De gros bénéfices en poche et sans le moindre égard pour les populations victimes de son odieux forfait, l’entreprise Texaco a quitté l’Equateur en 1992. A l’époque, les populations locales se sont organisées pour exiger des réparations à hauteur des dégâts environnementaux et des drames humains engendrés par la politique sans scrupule de la firme étatsunienne. En 1993, elles ont créé un Front : le Front de Défense de l’Amazonie. C’est ce Front, et non le gouvernement équatorien qui s’est battu sans relâche et a fini par obtenir qu’un tribunal équatorien accepte de juger les faits en 1997. Pour la petite histoire, Texaco a tout fait pour empêcher que le cas soit jugé par un tribunal étatsunien (comme le voulait initialement le Front de Défense de l’Amazonie), pensant que la justice équatorienne serait trop clémente car plus « docile ».

En 2011 la sentence tombe. Elle est implacable : Texaco est condamnée à payer 9,6 milliards de dollars et à faire des excuses publiques dans les six mois, faute de quoi la peine serait multipliée par deux. Texaco refusant obstinément de s’excuser en dépit de la sentence et de l’évidence de l’ampleur de la catastrophe, la peine fut donc augmentée et Texaco condamnée à payer 19 milliards de dollars.

Chevron en campagne : la bataille est politique

Cette somme la firme Chevron (qui a racheté Texaco en 2001) refuse absolument de verser. Avec un chiffre d’affaire de rien de moins que 200 milliards de dollars, elle pourrait pourtant le faire sans problème. Et ce n’est pas tout. Chevron-Texaco ne se contente pas de refuser de payer. Elle dénonce le jugement et demande que le gouvernement équatorien, qui n’a pourtant rien à voir dans l’affaire, lui paie les 18 milliards de dollars demandés, preuve s’il en faut que la bataille est politique.

Premièrement, soyez certains que la compagnie pétrolière étatsunienne et comparses refusent que des peuples du Sud puissent gagner ne serait-ce qu’une bataille contre eux. Le risque est grand en effet, en cas de victoire, que d’autres se décident à se battre et remettent en cause ces pratiques criminelles très largement répandues. Deuxièmement, en attaquant l’Equateur à grand renfort de moyens (apprenez que Chevron débourse chaque année pas moins de 250 millions de dollars dans sa campagne médiatique et politique contre l’Equateur et que pas moins de huit entreprises de lobbying travaillent nuit et jour à cela, l’espionnage des militants en plus ) l’entreprise cherche à ruiner politiquement et économiquement un gouvernement qui la dérange.

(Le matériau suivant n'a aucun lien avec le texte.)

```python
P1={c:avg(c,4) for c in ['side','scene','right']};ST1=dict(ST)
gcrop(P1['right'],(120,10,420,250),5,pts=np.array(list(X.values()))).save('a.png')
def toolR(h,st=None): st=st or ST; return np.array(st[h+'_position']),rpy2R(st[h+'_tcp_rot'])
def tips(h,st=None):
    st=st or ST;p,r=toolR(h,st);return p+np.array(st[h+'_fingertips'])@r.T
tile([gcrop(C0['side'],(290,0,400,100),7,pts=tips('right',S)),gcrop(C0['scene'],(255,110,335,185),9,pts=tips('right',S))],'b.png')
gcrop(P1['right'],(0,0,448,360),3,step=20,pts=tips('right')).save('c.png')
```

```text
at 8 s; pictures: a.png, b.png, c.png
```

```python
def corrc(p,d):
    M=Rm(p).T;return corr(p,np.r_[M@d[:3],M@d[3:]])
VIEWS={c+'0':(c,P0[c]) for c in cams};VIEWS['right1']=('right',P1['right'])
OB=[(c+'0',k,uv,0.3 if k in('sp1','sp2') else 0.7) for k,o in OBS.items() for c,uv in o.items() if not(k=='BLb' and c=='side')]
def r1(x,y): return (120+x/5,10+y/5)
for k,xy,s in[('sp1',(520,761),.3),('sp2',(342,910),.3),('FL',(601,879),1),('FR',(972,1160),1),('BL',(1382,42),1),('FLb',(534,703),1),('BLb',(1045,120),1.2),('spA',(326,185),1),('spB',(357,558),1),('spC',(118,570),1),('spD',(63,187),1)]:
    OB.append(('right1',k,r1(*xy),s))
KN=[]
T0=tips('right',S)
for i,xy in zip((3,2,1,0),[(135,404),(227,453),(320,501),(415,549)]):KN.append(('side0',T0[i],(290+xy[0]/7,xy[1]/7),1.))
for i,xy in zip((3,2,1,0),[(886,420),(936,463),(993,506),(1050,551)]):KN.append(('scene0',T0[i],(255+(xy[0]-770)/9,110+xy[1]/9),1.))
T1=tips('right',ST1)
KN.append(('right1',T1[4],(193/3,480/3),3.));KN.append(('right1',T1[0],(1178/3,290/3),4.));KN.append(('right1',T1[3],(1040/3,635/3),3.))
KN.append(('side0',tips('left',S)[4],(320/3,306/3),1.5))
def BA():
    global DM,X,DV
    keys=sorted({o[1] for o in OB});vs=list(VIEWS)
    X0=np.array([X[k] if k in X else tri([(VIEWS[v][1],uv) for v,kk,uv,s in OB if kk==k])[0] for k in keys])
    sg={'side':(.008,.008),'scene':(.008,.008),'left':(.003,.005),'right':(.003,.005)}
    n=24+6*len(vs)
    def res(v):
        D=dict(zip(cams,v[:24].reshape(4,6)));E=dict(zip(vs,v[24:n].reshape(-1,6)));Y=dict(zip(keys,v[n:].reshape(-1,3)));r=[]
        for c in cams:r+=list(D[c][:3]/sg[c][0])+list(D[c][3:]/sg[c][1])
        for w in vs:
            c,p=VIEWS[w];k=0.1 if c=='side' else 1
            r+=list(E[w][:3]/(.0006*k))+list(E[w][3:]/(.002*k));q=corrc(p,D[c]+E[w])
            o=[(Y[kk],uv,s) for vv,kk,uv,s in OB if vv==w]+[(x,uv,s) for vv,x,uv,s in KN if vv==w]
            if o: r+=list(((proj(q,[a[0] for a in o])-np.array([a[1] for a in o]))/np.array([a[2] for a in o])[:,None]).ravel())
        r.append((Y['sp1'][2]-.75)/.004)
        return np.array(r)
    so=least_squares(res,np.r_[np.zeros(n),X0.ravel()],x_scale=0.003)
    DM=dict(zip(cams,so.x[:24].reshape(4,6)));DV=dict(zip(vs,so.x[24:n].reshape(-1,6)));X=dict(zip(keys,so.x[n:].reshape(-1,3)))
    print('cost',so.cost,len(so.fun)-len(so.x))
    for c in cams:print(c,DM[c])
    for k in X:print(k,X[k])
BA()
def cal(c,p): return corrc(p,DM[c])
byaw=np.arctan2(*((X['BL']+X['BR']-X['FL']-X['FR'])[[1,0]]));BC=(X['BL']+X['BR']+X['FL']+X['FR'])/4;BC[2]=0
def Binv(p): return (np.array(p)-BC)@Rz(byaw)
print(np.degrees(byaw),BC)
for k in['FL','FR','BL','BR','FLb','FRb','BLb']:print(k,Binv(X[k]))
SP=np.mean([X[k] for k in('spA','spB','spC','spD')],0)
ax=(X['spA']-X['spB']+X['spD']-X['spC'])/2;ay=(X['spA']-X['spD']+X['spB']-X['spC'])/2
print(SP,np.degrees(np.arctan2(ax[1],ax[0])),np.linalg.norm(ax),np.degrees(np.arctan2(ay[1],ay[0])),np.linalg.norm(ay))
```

Le gouvernement équatorien n’est en effet pas n’importe quel gouvernement sur l’échiquier latino-américain (où Chevron investit beaucoup ces dernières années) et international. Il a renégocié d’une main de fer les contrats pétrolier dès 2007 inversant du tout au tout les bénéfices pétroliers entre les compagnies pétrolières et l’Etat : désormais c’est 80% pour l’Etat et 20% pour les compagnies pétrolières et plus l’inverse. Si Chevron veut négocier un retour sur place, elle devra se plier à ces conditions. Par ailleurs d’ici 2016 l’Equateur, qui investit à haute dose dans l’énergie et le savoir, sera exportateur net d’électricité. L’Etat équatorien deviendra donc un concurrent direct des marchands d’énergie globalisés et notamment…de Chevron qui investit elle aussi à haute dose précisément dans l’électricité !

Rajoutez à cela que le gouvernement a pris les spéculateurs à leur propre jeu en annonçant un défaut de paiement de sa dette, entrainant la dévaluations des titres de sa dette, puis en rachetant ‘ensemble des titres en circulation à bas coût, et que par dessus le marché le gouvernement a créé une commission d’audit des traités bilatéraux d’investissements (qui protègent les investisseurs contre les Etats et l’intérêt général) et vous comprendrez vite que ces messieurs de la finance globalisée et autres pilleurs de ressources naturelles n’ont qu’une idée en tête : faire tomber Rafael Correa et son gouvernement au plus vite. Chevron ne lésine donc pas sur les moyens : une campagne de décrédibilisation brutale pour inquiéter les investisseurs potentiels et la menace de faire payer 18 milliards de dollars à pays dont le PIB est de 90 milliards de dollars (loin des 200 milliards de Chevron).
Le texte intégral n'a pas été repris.